Teaching programming, off-line programming and autonomous programming.
(1) programming teaching
Teaching programming means that the operator uses the teaching board to move the welding torch at the end of the robot to track the weld and record the weld trajectory and welding process parameters in time, and the robot teaches and reproduces the welding process point by point according to the recorded information. This method of recording and reproducing torch posture point by point requires the operator to act as an external sensor, and the robot itself lacks external information perception, so its flexibility is poor. Moreover, for weldments with complex structures, operators need to spend a lot of time teaching, and the programming efficiency is low. When the welding environment parameters change, it is necessary to teach the welding process again, which can not adapt to the changing welding objects and tasks, and the welding accuracy is poor.
(2) Offline programming
Off-line programming adopts partial sensing technology, mainly relying on computer graphics technology, establishes the working model of the robot, simulates the programming results with three-dimensional graphics animation to test the reliability of the programming, and finally transmits the generated code to the robot control cabinet to control the operation of the robot. Compared with teaching programming, off-line programming can reduce the working time of robot and simplify programming with CAD technology. The research on off-line programming technology of robots abroad is mature, and all industrial robot manufacturers are equipped with their own off-line programming software systems. For example, ABB's Robot studio simulation programming software can do both simulation analysis and offline programming. Off-line programming can build a simulated welding environment, and according to the working conditions, use CAD technology to build the corresponding geometric models of fixtures, parts and tools. However, due to the lack of sensing data of real welding environment, the geometric model can only partially describe the real welding target, and the deviation must be adjusted during the welding process. Therefore, off-line programming is difficult to describe the real three-dimensional motion, and it is not particularly reliable. Real-time deviation control must be carried out in the welding process to meet the requirements of welding process.

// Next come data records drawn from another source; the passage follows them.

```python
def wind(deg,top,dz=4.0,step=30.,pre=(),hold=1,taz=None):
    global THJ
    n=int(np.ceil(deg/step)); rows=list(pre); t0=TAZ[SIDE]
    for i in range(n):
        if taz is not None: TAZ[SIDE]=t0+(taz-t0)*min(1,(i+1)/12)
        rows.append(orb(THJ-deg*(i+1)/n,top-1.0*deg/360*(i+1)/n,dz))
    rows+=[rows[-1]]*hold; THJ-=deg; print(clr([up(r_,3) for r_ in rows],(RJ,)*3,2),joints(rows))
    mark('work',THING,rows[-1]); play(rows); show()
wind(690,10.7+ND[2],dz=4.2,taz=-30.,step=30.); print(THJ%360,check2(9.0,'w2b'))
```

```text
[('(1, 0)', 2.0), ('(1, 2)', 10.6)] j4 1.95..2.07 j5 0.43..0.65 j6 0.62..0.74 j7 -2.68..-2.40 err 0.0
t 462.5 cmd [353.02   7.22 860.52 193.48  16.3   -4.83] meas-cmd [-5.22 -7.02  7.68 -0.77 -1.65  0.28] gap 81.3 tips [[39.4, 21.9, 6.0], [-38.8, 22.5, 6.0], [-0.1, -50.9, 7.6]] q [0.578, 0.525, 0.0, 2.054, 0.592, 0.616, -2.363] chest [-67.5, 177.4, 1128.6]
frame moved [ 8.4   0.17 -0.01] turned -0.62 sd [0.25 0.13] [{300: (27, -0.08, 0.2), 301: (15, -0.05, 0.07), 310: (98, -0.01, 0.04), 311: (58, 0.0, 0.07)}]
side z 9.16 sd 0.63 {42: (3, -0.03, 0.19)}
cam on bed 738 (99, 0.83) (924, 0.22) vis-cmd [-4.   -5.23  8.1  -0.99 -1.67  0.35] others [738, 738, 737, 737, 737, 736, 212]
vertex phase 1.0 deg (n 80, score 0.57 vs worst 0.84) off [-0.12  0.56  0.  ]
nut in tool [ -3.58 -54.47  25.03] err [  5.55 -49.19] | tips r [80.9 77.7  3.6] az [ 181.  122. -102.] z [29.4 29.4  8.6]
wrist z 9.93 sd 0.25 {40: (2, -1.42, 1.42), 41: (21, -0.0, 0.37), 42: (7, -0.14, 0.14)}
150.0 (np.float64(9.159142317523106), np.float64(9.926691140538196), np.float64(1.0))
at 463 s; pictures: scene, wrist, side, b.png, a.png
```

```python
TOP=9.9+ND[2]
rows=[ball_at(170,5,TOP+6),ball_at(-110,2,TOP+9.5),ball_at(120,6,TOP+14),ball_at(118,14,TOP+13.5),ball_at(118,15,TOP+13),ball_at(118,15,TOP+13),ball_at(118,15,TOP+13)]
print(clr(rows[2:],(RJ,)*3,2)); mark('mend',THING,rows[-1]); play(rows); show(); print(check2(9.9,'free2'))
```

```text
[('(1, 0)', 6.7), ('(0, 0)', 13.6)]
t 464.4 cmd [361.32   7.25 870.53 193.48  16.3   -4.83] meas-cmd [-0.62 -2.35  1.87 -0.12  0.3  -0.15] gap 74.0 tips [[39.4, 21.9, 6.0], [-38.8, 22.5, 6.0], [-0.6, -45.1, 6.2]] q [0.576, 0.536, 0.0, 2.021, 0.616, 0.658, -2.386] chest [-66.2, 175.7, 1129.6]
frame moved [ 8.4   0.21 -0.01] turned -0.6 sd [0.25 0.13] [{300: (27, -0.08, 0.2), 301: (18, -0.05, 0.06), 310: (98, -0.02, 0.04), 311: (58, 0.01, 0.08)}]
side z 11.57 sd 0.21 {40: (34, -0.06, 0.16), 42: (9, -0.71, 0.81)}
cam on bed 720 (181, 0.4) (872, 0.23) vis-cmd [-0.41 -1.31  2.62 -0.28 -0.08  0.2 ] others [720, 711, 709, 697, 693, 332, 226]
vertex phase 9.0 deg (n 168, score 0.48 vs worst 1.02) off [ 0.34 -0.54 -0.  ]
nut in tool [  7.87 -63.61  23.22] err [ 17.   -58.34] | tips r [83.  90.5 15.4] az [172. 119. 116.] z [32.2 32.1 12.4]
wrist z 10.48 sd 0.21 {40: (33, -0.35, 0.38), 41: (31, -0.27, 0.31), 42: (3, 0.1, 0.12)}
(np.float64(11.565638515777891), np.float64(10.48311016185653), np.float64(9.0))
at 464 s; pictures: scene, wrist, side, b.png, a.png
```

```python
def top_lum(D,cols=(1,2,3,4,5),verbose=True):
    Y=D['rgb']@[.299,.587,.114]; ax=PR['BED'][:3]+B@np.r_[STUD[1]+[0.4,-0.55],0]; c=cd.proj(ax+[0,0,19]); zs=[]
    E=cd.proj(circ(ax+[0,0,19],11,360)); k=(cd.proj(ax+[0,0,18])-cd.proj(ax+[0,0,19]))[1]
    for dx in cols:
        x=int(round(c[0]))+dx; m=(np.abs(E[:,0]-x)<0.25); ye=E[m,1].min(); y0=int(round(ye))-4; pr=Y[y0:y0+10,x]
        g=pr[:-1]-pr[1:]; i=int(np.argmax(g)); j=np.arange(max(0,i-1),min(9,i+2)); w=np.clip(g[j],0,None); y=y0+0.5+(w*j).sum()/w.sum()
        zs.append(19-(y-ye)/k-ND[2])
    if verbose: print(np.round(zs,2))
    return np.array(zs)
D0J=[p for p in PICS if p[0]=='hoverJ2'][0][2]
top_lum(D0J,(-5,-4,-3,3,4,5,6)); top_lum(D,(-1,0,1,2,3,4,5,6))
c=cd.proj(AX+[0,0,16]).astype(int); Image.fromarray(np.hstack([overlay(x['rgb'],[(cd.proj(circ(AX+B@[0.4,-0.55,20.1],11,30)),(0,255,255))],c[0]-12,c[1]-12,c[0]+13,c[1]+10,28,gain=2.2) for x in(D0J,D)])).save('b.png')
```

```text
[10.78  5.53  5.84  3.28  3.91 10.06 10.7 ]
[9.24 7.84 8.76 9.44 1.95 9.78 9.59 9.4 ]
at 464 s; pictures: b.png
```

(3) Independent programming
Autonomous programming technology is the basis of realizing robot intelligence. The application of various external sensors in autonomous programming technology enables the robot to perceive the real welding environment in all directions, identify the welding table information and determine the process parameters.
Autonomous programming technology does not need heavy teaching, which reduces the working time of the robot and the labor time of workers, and does not need to correct the deviation in the welding process in real time according to the information of the workbench, which greatly improves the autonomy and adaptability of the robot and becomes the development trend of the robot in the future.
At present, the commonly used sensors include vision sensor, ultrasonic sensor, arc sensor and contact sensor, which make the robot have vision, hearing and touch.
Robot vision sensor mainly uses CCD (Charge Coupled Device) camera to simulate human eyes to obtain external information, which has the advantages of no contact with workpiece, anti-electromagnetic interference, high detection accuracy and rich information. Ultrasonic sensors are cheap and have good ranging directionality, but ultrasonic waves are easily attenuated by the interference of welding noise and protective airflow, which affects the measurement accuracy. The arc sensor makes full use of the arc parameters in the welding process to measure the weld seam, and the distance between the welding torch and the workpiece can be calculated without additional sensors. It is widely used in the welding of symmetrical groove welds such as V-shaped welds, but it has no good detection ability for complex welds. The contact sensor relies on the probe to move along the weld, and the deviation between the welding gun and the weld can be obtained by detecting the deviation of the probe. The sensor is low in price, simple in principle and easy to realize. However, with the aggravation of probe wear and deformation, the detection accuracy gradually decreases, and the detection ability is average for complex welds and high-speed welding occasions.
Instead, the vision sensor collects natural light welding images, laser structured light images and arc images. Laser sensor has good monochromaticity and high brightness, which plays a good auxiliary role in visual acquisition of welding process and has good detection ability for complex welds. Therefore, the welding robot with visual inspection ability can better adapt to environmental changes and realize robot intelligence.